Crônica de um Industrial (Luiz Rosemberg Filho, 1978)

Rubens Machado Jr*

Melancolia e reflexividade: Crônica de um industrial [i].

Cartaz do filme " Crônicas de um Industrial"

Imagine-se um filme com a forma inaudita de uma grande enxaqueca. Coloque-se, no entanto, sob o impasse trágico de um industrial que se vê paralisado e impotente diante de seus valores mais caros, suas utopias de progressismo radical. Esta enxaqueca tem origem no problema social do país, a construção da miséria no seu processo de modernização, agudamente documentarizada no início do filme com imagens patéticas do trabalho subterrâneo de operários do metrô carioca. A partir daí, cada seqüência se distanciaria ‑ amnésica desse subterrâneo fundante, mudo, um olvido-alicerce, e imprimiria luzes inautênticas de uma burguesia ilustrada ‑, cada imagem pareceria compenetrada em uma mesma letargia que empresta unidade ao filme, como se sua pesada inércia pudesse estar por ele todo dispersa em dor latente, sintomática de origens insondáveis.

Ana Maria Miranda

A vocação do industrial Gimenez (Renato Coutinho), inviabilizada em sua dimensão libertária, vai se transformando em alegoria dolorosa na figura de sua mulher morta, Teresa (Katia Grumberg), em uma comunhão de perspectivas que se perderam. Simulacro moreno, a segunda mulher, Ana (Ana Maria Miranda), em vão contrapõe uma reconciliação entre os sentidos acalentados no passado e o atual horizonte concreto de possibilidades. De Teresa a Ana, de Grumberg a Miranda ‑ do equilíbrio justo de um rosto algo transcendental à voracidade, olhos-e-boca, do outro rosto ‑, máscaras metafóricas, destinos físicos inamovíveis. Matéria quase expressionista, mas tensionada em diapasão de reflexividade. No trânsito entre os dois amores encontra-se a impossibilidade trágica de transformar o semblante cosmopolita de ideais revolucionários universais em um semblante caboclo, nativo, de Ação. Espírito que não toma carne. Anjos emudecidos pelo terror do sangue.

Som que retrocede em tristeza. Coagulação que se empedra, dolorida.Rosemberg reverbera, com o lamento da música de Bach, o jogo de amores frustrados pelo bloqueio dramático do Masculino.  Configuração de impasse existencial em amores, que no país se estigmatizara politicamente no Terra em transe (1967), de Glauber Rocha, e já vinha anunciado como premonição na amargura pequeno burguesa de São Paulo Sociedade Anônima (1964), de Luís Sérgio Person. O cineasta carioca parece pensar num Brasil que para o cinéfilo europeu soaria antonioniesco; porém bergmanizado  godardianamente.
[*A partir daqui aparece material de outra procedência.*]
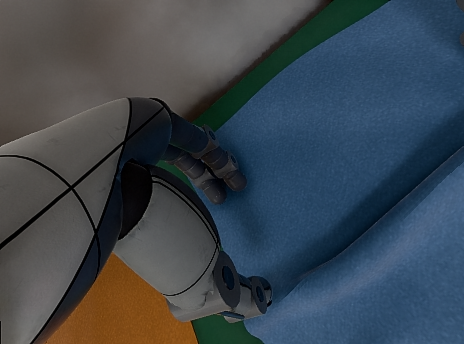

No estertor de Gimenez arrasta-se em agonia o projeto acinzentado de um país que foi apaixonadamente sonhado. Crônica de um industrial ressoa como uma grande Negação. Negação que ultrapassa a lógica imediatista empenhada em forjar a imagem do país numa indústria de enganos: Para além da projeção de um país ideológico, Rosemberg alegoriza em negativo também aquilo que o cinema brasileiro naqueles anos vinha, debalde, tentando construir em euforia sem sombras, afirmando-se numa positividade idealizada, risonha às leis de mercado.

*Rubens Machado Jr. é professor do CTR/ECA-USP.


[i] Artigo publicado originalmente em francês, tradução de Eduardo Reis : “Mélancolie et réflexivité : ‘Chronique d’un industriel’”, L’Armateur : revue critique de cinéma bimestriel, n°3, Paris : Association Ploum Ploum Tralala, septembre-octobre 1992, p. 47.